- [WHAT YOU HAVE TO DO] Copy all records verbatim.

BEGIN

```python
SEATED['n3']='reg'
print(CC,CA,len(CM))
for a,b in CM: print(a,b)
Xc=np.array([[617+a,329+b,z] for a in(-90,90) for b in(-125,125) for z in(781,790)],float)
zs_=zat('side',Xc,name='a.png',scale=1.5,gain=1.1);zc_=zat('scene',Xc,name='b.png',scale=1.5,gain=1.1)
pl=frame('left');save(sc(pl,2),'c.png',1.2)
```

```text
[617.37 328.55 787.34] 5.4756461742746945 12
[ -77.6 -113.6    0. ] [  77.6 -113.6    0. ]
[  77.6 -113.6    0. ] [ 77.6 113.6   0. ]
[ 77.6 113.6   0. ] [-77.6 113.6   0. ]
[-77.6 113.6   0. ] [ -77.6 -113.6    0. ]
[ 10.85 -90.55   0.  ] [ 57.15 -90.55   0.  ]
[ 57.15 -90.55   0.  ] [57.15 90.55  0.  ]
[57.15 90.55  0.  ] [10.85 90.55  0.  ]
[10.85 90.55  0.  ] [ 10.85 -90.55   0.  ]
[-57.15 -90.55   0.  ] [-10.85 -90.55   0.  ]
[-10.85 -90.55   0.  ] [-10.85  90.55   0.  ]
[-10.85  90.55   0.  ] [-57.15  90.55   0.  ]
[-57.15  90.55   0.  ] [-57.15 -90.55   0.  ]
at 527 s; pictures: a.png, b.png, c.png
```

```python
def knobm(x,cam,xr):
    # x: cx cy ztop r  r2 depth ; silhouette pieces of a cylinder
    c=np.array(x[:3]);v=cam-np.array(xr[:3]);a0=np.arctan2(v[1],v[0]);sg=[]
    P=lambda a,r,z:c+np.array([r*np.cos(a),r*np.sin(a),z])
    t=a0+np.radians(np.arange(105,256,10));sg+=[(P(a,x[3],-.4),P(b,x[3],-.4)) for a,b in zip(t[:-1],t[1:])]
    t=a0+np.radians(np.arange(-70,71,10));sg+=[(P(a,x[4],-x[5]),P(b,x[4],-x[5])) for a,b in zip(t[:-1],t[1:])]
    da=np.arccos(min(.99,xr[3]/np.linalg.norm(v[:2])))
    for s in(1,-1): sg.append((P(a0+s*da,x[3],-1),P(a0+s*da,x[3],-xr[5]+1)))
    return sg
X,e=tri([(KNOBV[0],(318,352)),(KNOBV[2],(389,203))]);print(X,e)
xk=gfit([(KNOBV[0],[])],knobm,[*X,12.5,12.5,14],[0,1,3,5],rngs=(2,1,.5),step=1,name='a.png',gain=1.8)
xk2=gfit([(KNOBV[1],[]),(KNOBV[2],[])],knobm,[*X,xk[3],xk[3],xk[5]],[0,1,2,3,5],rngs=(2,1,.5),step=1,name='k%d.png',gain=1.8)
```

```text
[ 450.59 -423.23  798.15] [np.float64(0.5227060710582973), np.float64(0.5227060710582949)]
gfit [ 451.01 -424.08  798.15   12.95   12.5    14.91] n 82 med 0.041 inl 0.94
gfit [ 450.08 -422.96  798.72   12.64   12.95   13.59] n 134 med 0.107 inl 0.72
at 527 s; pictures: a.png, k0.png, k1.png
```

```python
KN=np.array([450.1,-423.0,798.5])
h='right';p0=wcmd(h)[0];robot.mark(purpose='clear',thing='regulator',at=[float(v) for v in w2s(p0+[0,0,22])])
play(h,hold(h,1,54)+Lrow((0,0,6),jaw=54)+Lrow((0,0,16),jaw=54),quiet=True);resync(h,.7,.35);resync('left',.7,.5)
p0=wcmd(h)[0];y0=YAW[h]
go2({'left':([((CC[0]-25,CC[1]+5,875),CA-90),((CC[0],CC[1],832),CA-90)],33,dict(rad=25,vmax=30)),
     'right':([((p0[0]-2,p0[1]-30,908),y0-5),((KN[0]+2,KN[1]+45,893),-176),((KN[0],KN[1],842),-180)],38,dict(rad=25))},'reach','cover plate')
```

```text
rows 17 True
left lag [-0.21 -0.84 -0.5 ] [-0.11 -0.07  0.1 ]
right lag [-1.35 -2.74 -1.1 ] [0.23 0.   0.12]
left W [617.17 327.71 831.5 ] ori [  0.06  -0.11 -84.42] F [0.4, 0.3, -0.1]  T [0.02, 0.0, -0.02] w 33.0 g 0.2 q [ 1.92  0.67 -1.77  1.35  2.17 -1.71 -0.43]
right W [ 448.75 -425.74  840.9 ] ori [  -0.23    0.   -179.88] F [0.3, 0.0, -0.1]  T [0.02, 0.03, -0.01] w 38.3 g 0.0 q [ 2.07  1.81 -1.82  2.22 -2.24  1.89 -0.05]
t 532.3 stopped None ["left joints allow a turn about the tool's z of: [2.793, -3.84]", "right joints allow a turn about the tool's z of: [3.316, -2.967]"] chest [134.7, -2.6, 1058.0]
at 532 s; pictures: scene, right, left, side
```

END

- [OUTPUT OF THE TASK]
```python
SEATED['n3']='reg'
print(CC,CA,len(CM))
for a,b in CM: print(a,b)
Xc=np.array([[617+a,329+b,z] for a in(-90,90) for b in(-125,125) for z in(781,790)],float)
zs_=zat('side',Xc,name='a.png',scale=1.5,gain=1.1);zc_=zat('scene',Xc,name='b.png',scale=1.5,gain=1.1)
pl=frame('left');save(sc(pl,2),'c.png',1.2)
```

```text
[617.37 328.55 787.34] 5.4756461742746945 12
[ -77.6 -113.6    0. ] [  77.6 -113.6    0. ]
[  77.6 -113.6    0. ] [ 77.6 113.6   0. ]
[ 77.6 113.6   0. ] [-77.6 113.6   0. ]
[-77.6 113.6   0. ] [ -77.6 -113.6    0. ]
[ 10.85 -90.55   0.  ] [ 57.15 -90.55   0.  ]
[ 57.15 -90.55   0.  ] [57.15 90.55  0.  ]
[57.15 90.55  0.  ] [10.85 90.55  0.  ]
[10.85 90.55  0.  ] [ 10.85 -90.55   0.  ]
[-57.15 -90.55   0.  ] [-10.85 -90.55   0.  ]
[-10.85 -90.55   0.  ] [-10.85  90.55   0.  ]
[-10.85  90.55   0.  ] [-57.15  90.55   0.  ]
[-57.15  90.55   0.  ] [-57.15 -90.55   0.  ]
at 527 s; pictures: a.png, b.png, c.png
```

```python
def knobm(x,cam,xr):
    # x: cx cy ztop r  r2 depth ; silhouette pieces of a cylinder
    c=np.array(x[:3]);v=cam-np.array(xr[:3]);a0=np.arctan2(v[1],v[0]);sg=[]
    P=lambda a,r,z:c+np.array([r*np.cos(a),r*np.sin(a),z])
    t=a0+np.radians(np.arange(105,256,10));sg+=[(P(a,x[3],-.4),P(b,x[3],-.4)) for a,b in zip(t[:-1],t[1:])]
    t=a0+np.radians(np.arange(-70,71,10));sg+=[(P(a,x[4],-x[5]),P(b,x[4],-x[5])) for a,b in zip(t[:-1],t[1:])]
    da=np.arccos(min(.99,xr[3]/np.linalg.norm(v[:2])))
    for s in(1,-1): sg.append((P(a0+s*da,x[3],-1),P(a0+s*da,x[3],-xr[5]+1)))
    return sg
X,e=tri([(KNOBV[0],(318,352)),(KNOBV[2],(389,203))]);print(X,e)
xk=gfit([(KNOBV[0],[])],knobm,[*X,12.5,12.5,14],[0,1,3,5],rngs=(2,1,.5),step=1,name='a.png',gain=1.8)
xk2=gfit([(KNOBV[1],[]),(KNOBV[2],[])],knobm,[*X,xk[3],xk[3],xk[5]],[0,1,2,3,5],rngs=(2,1,.5),step=1,name='k%d.png',gain=1.8)
```

```text
[ 450.59 -423.23  798.15] [np.float64(0.5227060710582973), np.float64(0.5227060710582949)]
gfit [ 451.01 -424.08  798.15   12.95   12.5    14.91] n 82 med 0.041 inl 0.94
gfit [ 450.08 -422.96  798.72   12.64   12.95   13.59] n 134 med 0.107 inl 0.72
at 527 s; pictures: a.png, k0.png, k1.png
```

```python
KN=np.array([450.1,-423.0,798.5])
h='right';p0=wcmd(h)[0];robot.mark(purpose='clear',thing='regulator',at=[float(v) for v in w2s(p0+[0,0,22])])
play(h,hold(h,1,54)+Lrow((0,0,6),jaw=54)+Lrow((0,0,16),jaw=54),quiet=True);resync(h,.7,.35);resync('left',.7,.5)
p0=wcmd(h)[0];y0=YAW[h]
go2({'left':([((CC[0]-25,CC[1]+5,875),CA-90),((CC[0],CC[1],832),CA-90)],33,dict(rad=25,vmax=30)),
     'right':([((p0[0]-2,p0[1]-30,908),y0-5),((KN[0]+2,KN[1]+45,893),-176),((KN[0],KN[1],842),-180)],38,dict(rad=25))},'reach','cover plate')
```

```text
rows 17 True
left lag [-0.21 -0.84 -0.5 ] [-0.11 -0.07  0.1 ]
right lag [-1.35 -2.74 -1.1 ] [0.23 0.   0.12]
left W [617.17 327.71 831.5 ] ori [  0.06  -0.11 -84.42] F [0.4, 0.3, -0.1]  T [0.02, 0.0, -0.02] w 33.0 g 0.2 q [ 1.92  0.67 -1.77  1.35  2.17 -1.71 -0.43]
right W [ 448.75 -425.74  840.9 ] ori [  -0.23    0.   -179.88] F [0.3, 0.0, -0.1]  T [0.02, 0.03, -0.01] w 38.3 g 0.0 q [ 2.07  1.81 -1.82  2.22 -2.24  1.89 -0.05]
t 532.3 stopped None ["left joints allow a turn about the tool's z of: [2.793, -3.84]", "right joints allow a turn about the tool's z of: [3.316, -2.967]"] chest [134.7, -2.6, 1058.0]
at 532 s; pictures: scene, right, left, side
```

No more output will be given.